En 1906, 1909, 1910 et 1911, les échanges festifs internationaux se poursuivent. Participent à la Mi-Carême parisienne des délégations avec les reines et demoiselles d'honneur de Lisbonne, Vevey,[82] Madrid, Rome, Ostende, Prague.

Participent également à la fête à Paris des délégations de provinces françaises.

Des Reines parisiennes visitent Londres, Rome,[83] Saint-Sébastien,[84] Madrid,[85] Naples,[86] Prague.[87]

Aux commandes de son appareil, l'aviateur Jules Védrines jette des bouquets de violettes sur le cortège de 1911, qui est ensuite survolé par le dirigeable espagnol Torrès.[88]

En 1912, pour fêter son cinquantième anniversaire, le Petit Journal fait monter à Paris, pour participer au cortège de la Mi-Carême, groupes et chars du Carnaval de Nice.[89]

Comme aucun atelier parisien n'a de portes assez larges pour laisser sortir les chars, une fois remontés, un atelier de fortune est installé sous les arcades du métro aérien, station Corvisart. Celles-ci sont fermées avec de grandes bâches.[90]

[modifier] Une fête, pourquoi ?

 Mademoiselle Ruzena Brazova Reine Tchèque, en .

Mademoiselle Ruzena Brazova
Reine Tchèque, en 1910.[91]

En 1905, viennent à Paris les Reines italiennes. Puis, en 1906, arrivent un nombre impressionnant de délégations étrangères, espagnole, italienne, portugaise et veveyzanne. Ensuite, plus rien jusqu'en 1909, où Paris reçoit la visite de Reines d'Ostende. Ostende, ce n'est pas aussi loin que Madrid ou Rome.

Le Comité parisien n'a-t-il pas espéré des subventions et devant ses efforts non recompensés, après 1906, a réduit l'ampleur de ses activités ?

En 1909, la Reine des Reines a une identité régionale, comme le rapporte Le Petit Parisien :[92]

La Ligue Auvergnate a donné, hier soir, sa fête annuelle au Salon des familles, sous la présidence de Melle Orlach[93] reine des reines, originaire de l'Aveyron.
Etaient également présents : MM. Brézillon, président du comité des fêtes de Paris, Bonnet directeur de l'Auvergnat de Paris, et Me Piton avocat à la cour d'appel de Paris et Ranvier, conseiller municipal.
Au champagne des discours ont été prononcés par MM. Brézillon et Bonnet.

En 1910 et 1911, arrivent des délégations praguoises. Mais 1910 est, selon une source tchèque, l'année de l'échec d'un gros emprunt de la ville de Prague, placé à Paris.[94] La reine tchèque de 1910, portant un vêtement décoré avec le lion de Bohème, les reines des fleurs praguoises l'année d'après, seraient-elles... des panneaux publicitaires tchèques pour capter la manne financière des souscripteurs français ?
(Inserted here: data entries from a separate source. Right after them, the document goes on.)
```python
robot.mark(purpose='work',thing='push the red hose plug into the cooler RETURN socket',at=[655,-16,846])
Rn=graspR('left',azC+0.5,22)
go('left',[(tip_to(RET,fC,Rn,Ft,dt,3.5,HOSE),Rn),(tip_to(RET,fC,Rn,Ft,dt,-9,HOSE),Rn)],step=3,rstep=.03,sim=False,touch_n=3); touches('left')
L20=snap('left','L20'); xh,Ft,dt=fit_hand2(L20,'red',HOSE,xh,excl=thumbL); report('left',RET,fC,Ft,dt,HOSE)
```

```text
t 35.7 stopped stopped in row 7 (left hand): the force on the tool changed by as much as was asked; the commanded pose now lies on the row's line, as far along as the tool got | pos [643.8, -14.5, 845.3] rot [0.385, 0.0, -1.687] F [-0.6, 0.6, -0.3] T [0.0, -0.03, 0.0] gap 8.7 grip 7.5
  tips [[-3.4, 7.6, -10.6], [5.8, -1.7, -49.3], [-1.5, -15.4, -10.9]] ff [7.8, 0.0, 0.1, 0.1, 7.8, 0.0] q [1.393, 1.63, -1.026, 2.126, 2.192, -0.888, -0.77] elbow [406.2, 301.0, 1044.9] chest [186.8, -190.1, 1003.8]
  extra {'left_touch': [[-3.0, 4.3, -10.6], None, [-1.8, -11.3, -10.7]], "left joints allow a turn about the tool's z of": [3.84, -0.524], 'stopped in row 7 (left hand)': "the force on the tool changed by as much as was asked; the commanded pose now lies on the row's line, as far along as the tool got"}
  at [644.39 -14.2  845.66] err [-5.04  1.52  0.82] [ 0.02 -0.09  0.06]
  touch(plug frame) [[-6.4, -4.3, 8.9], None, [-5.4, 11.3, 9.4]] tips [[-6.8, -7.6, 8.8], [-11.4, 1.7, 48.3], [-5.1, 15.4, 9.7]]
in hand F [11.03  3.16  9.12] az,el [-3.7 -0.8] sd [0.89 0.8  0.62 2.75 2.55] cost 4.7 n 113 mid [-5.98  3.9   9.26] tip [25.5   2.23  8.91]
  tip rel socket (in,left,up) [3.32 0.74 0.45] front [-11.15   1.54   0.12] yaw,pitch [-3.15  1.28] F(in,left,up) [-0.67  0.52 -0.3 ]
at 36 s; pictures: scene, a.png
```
L'accueil de la foule parisienne, en tous cas, est enthousiaste. Elle leur crie, en tchèque : « Nazdar ! », ce qui est le salut des Sokol, les faucons, sociétés sportives et patriotiques tchèques.[95]

En 1912, le président du Comité des Fêtes de Paris, exprime sa philosophie dans l'Almanach pratique du journal « Le Petit Parisien » :[96]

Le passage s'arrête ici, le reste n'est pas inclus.